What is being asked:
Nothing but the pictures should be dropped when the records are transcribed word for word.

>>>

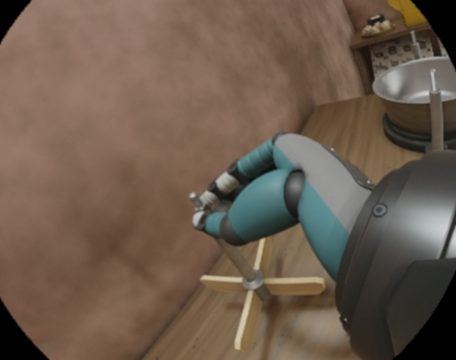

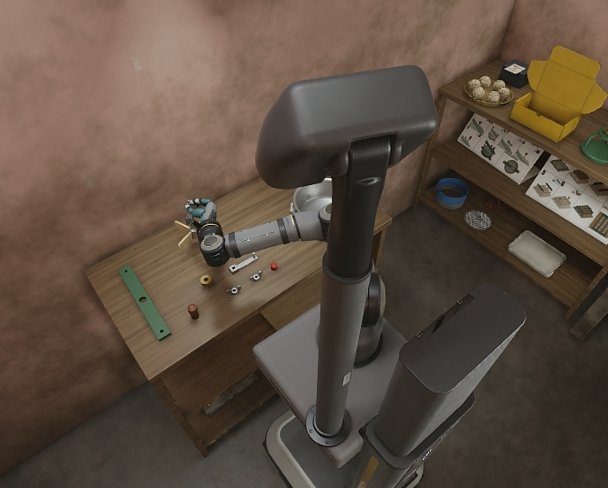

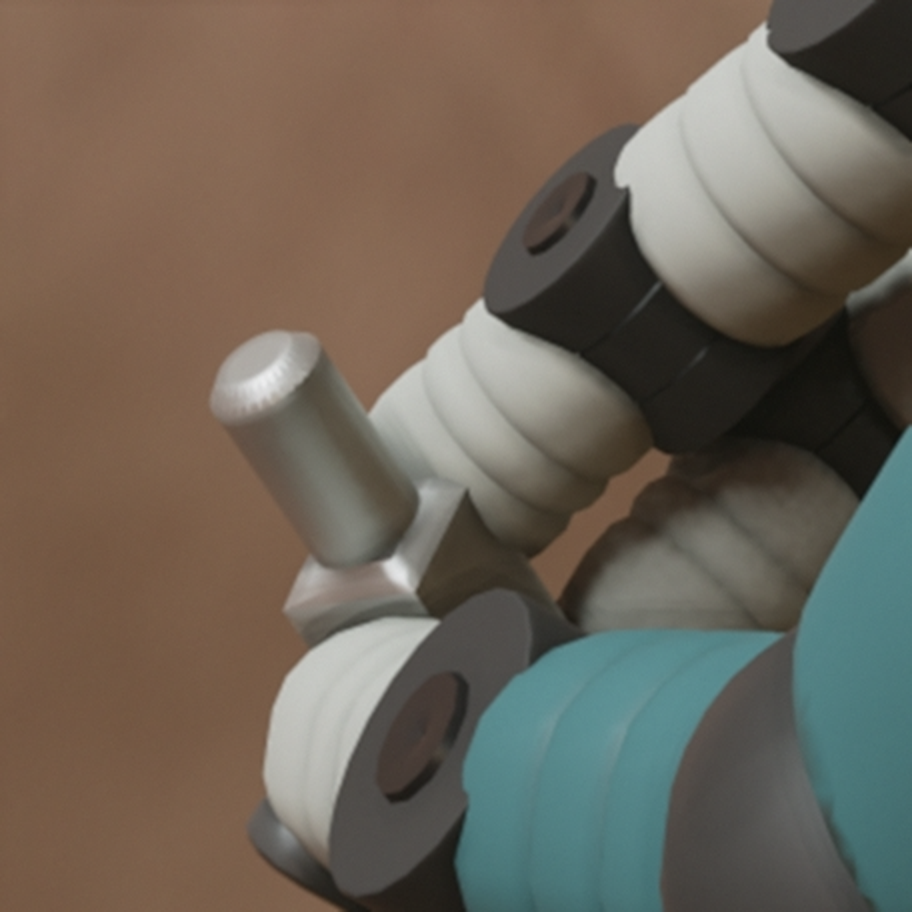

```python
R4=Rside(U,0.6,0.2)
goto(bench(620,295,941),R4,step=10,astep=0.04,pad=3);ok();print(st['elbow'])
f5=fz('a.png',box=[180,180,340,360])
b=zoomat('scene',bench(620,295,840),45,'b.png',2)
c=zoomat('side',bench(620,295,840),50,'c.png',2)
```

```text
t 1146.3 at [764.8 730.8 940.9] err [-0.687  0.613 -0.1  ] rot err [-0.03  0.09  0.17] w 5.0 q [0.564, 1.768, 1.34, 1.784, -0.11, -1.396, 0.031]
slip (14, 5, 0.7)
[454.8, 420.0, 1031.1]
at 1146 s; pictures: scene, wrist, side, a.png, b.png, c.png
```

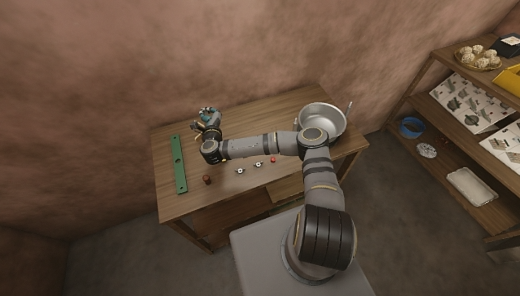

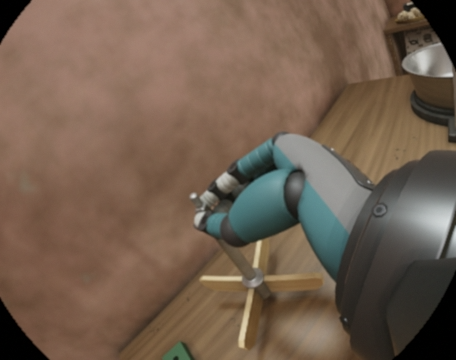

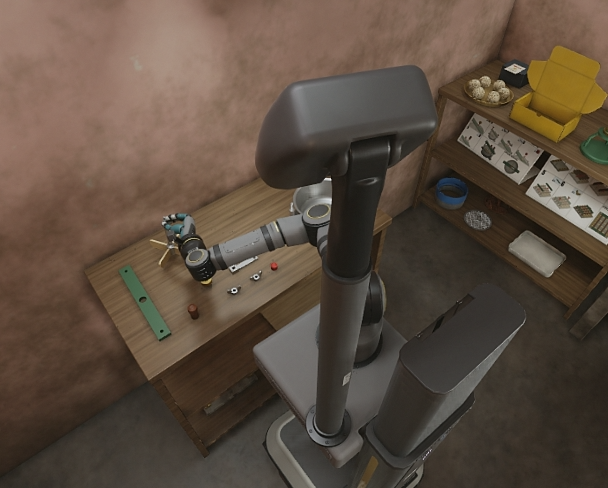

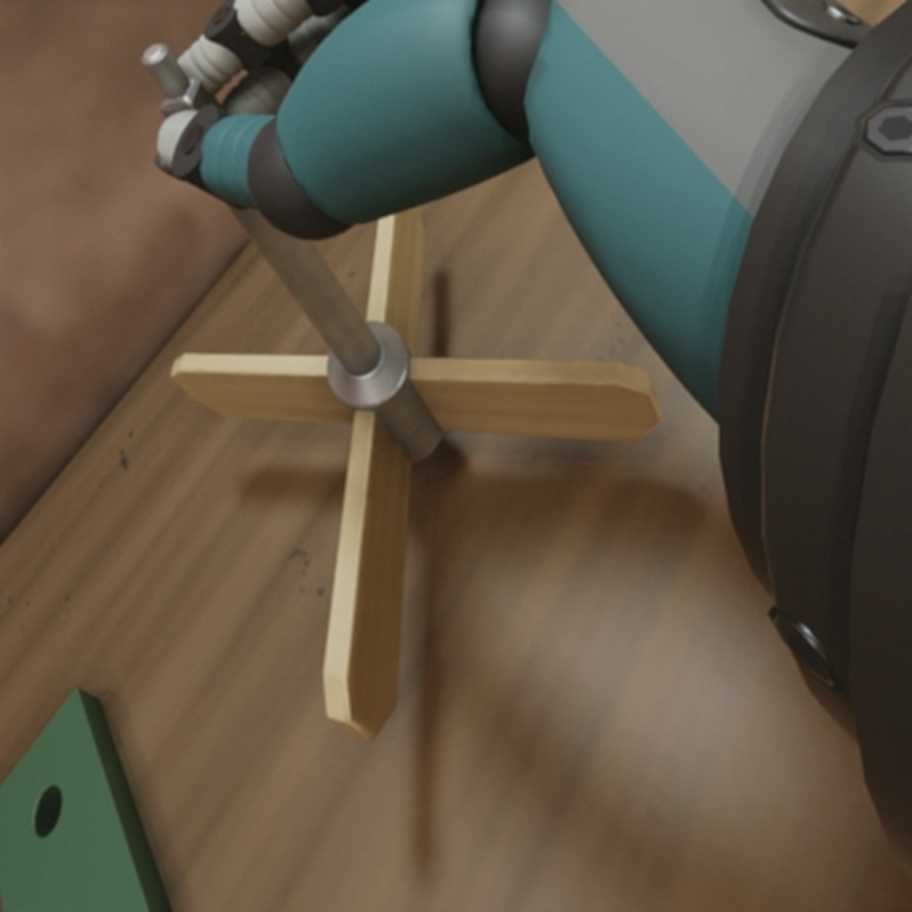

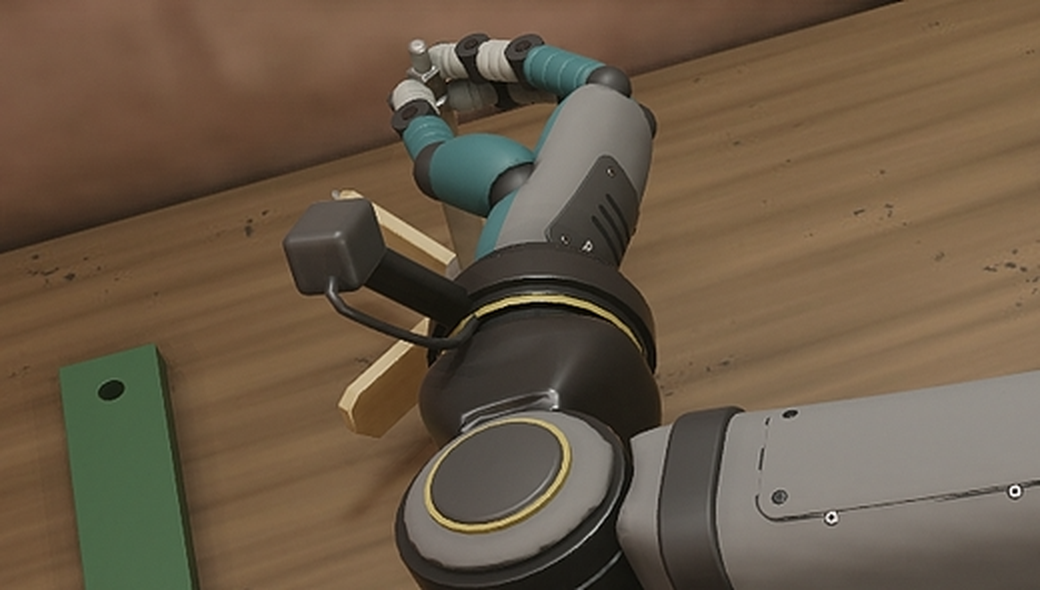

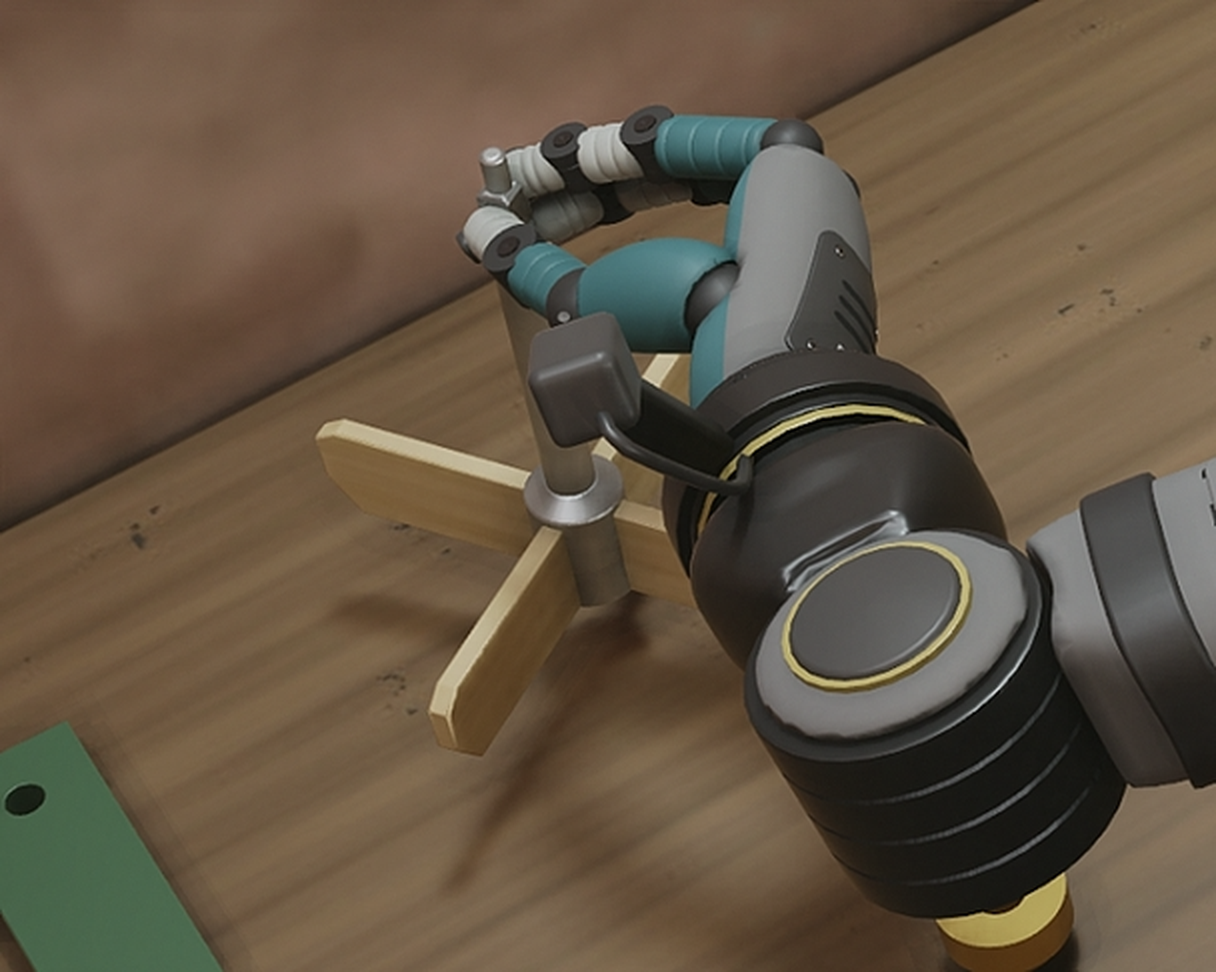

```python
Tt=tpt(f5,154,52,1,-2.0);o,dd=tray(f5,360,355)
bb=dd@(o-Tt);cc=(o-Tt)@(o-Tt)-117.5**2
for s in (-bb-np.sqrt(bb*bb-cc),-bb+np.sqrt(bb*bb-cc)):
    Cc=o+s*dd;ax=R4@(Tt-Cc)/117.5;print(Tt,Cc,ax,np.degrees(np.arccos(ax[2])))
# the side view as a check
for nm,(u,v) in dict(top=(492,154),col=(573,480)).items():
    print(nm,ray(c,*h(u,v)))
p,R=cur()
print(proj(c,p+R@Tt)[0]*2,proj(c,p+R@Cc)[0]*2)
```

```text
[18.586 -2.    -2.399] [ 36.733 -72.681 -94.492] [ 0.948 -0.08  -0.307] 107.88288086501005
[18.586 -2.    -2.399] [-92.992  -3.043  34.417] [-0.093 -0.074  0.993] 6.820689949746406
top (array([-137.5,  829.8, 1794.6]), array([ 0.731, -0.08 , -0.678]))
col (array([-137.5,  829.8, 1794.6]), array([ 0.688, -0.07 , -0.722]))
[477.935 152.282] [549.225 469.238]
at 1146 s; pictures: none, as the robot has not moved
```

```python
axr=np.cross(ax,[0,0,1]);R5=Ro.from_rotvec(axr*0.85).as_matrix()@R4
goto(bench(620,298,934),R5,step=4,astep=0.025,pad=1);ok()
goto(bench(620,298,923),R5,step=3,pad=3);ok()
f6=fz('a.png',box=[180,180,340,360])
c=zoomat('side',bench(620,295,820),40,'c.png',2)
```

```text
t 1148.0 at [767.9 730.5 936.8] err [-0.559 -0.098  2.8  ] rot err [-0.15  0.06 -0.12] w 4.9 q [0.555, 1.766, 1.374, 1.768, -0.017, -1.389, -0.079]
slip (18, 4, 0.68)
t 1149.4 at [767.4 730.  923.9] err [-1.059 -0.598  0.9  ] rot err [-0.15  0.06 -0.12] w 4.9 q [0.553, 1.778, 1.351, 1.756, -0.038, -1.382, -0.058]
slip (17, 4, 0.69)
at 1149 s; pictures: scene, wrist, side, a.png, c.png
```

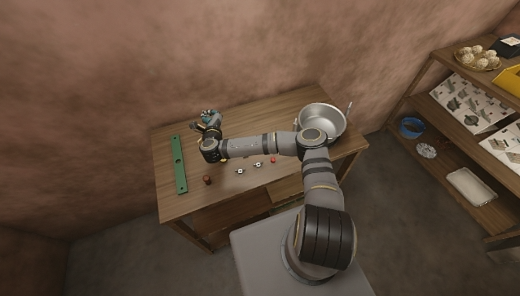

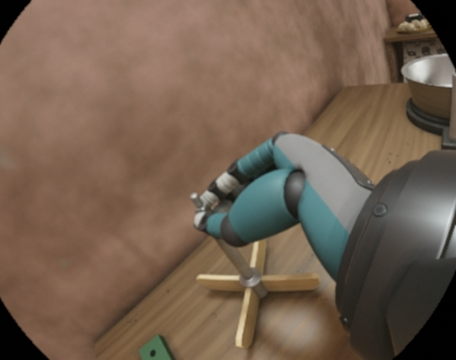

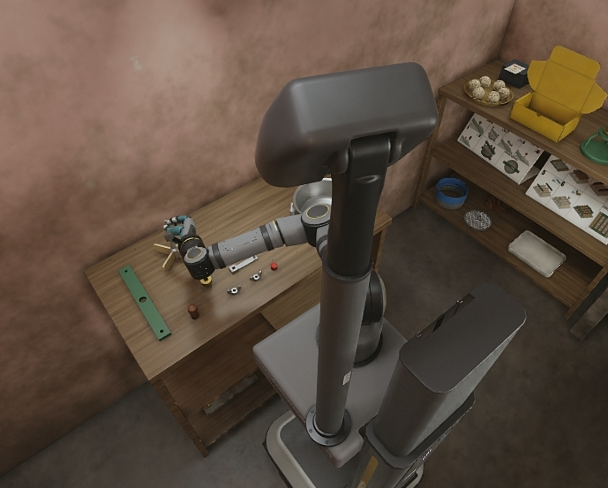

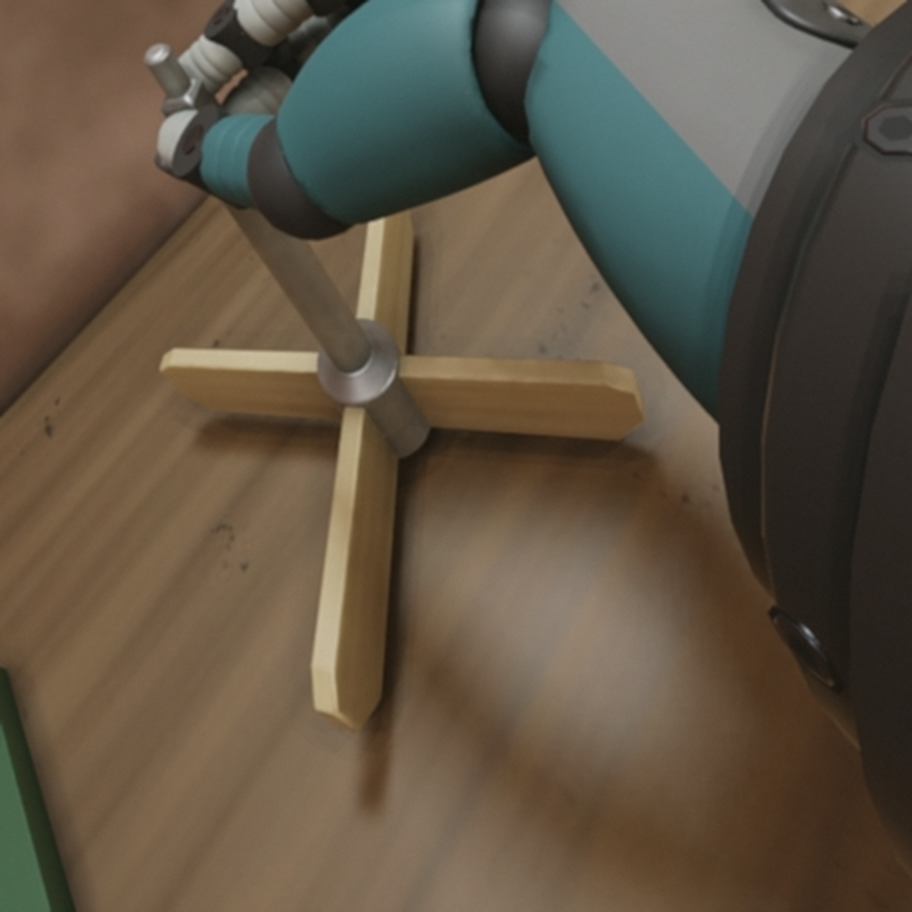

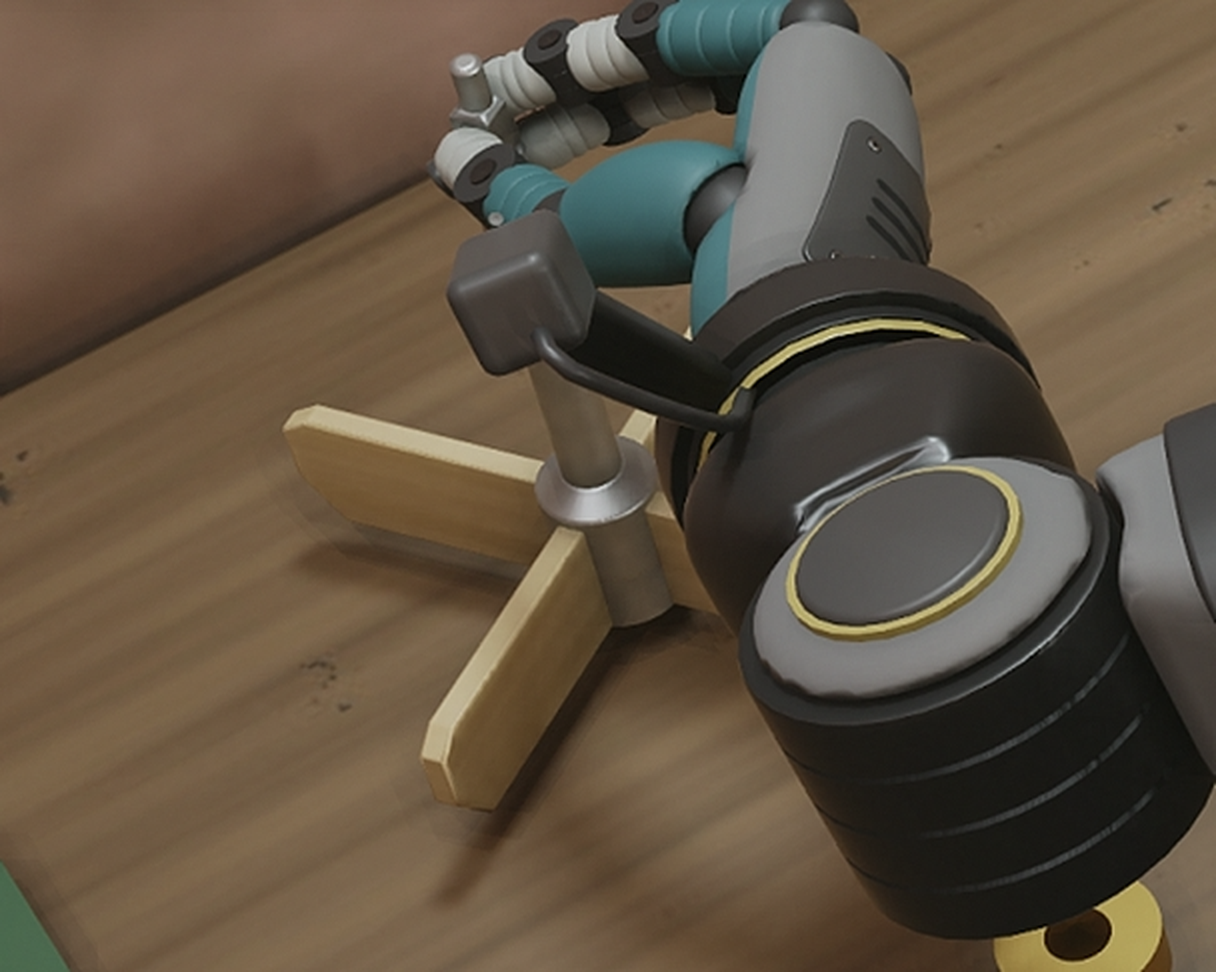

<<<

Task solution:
```python
R4=Rside(U,0.6,0.2)
goto(bench(620,295,941),R4,step=10,astep=0.04,pad=3);ok();print(st['elbow'])
f5=fz('a.png',box=[180,180,340,360])
b=zoomat('scene',bench(620,295,840),45,'b.png',2)
c=zoomat('side',bench(620,295,840),50,'c.png',2)
```

```text
t 1146.3 at [764.8 730.8 940.9] err [-0.687  0.613 -0.1  ] rot err [-0.03  0.09  0.17] w 5.0 q [0.564, 1.768, 1.34, 1.784, -0.11, -1.396, 0.031]
slip (14, 5, 0.7)
[454.8, 420.0, 1031.1]
at 1146 s; pictures: scene, wrist, side, a.png, b.png, c.png
```







```python
Tt=tpt(f5,154,52,1,-2.0);o,dd=tray(f5,360,355)
bb=dd@(o-Tt);cc=(o-Tt)@(o-Tt)-117.5**2
for s in (-bb-np.sqrt(bb*bb-cc),-bb+np.sqrt(bb*bb-cc)):
    Cc=o+s*dd;ax=R4@(Tt-Cc)/117.5;print(Tt,Cc,ax,np.degrees(np.arccos(ax[2])))
# the side view as a check
for nm,(u,v) in dict(top=(492,154),col=(573,480)).items():
    print(nm,ray(c,*h(u,v)))
p,R=cur()
print(proj(c,p+R@Tt)[0]*2,proj(c,p+R@Cc)[0]*2)
```

```text
[18.586 -2.    -2.399] [ 36.733 -72.681 -94.492] [ 0.948 -0.08  -0.307] 107.88288086501005
[18.586 -2.    -2.399] [-92.992  -3.043  34.417] [-0.093 -0.074  0.993] 6.820689949746406
top (array([-137.5,  829.8, 1794.6]), array([ 0.731, -0.08 , -0.678]))
col (array([-137.5,  829.8, 1794.6]), array([ 0.688, -0.07 , -0.722]))
[477.935 152.282] [549.225 469.238]
at 1146 s; pictures: none, as the robot has not moved
```

```python
axr=np.cross(ax,[0,0,1]);R5=Ro.from_rotvec(axr*0.85).as_matrix()@R4
goto(bench(620,298,934),R5,step=4,astep=0.025,pad=1);ok()
goto(bench(620,298,923),R5,step=3,pad=3);ok()
f6=fz('a.png',box=[180,180,340,360])
c=zoomat('side',bench(620,295,820),40,'c.png',2)
```

```text
t 1148.0 at [767.9 730.5 936.8] err [-0.559 -0.098  2.8  ] rot err [-0.15  0.06 -0.12] w 4.9 q [0.555, 1.766, 1.374, 1.768, -0.017, -1.389, -0.079]
slip (18, 4, 0.68)
t 1149.4 at [767.4 730.  923.9] err [-1.059 -0.598  0.9  ] rot err [-0.15  0.06 -0.12] w 4.9 q [0.553, 1.778, 1.351, 1.756, -0.038, -1.382, -0.058]
slip (17, 4, 0.69)
at 1149 s; pictures: scene, wrist, side, a.png, c.png
```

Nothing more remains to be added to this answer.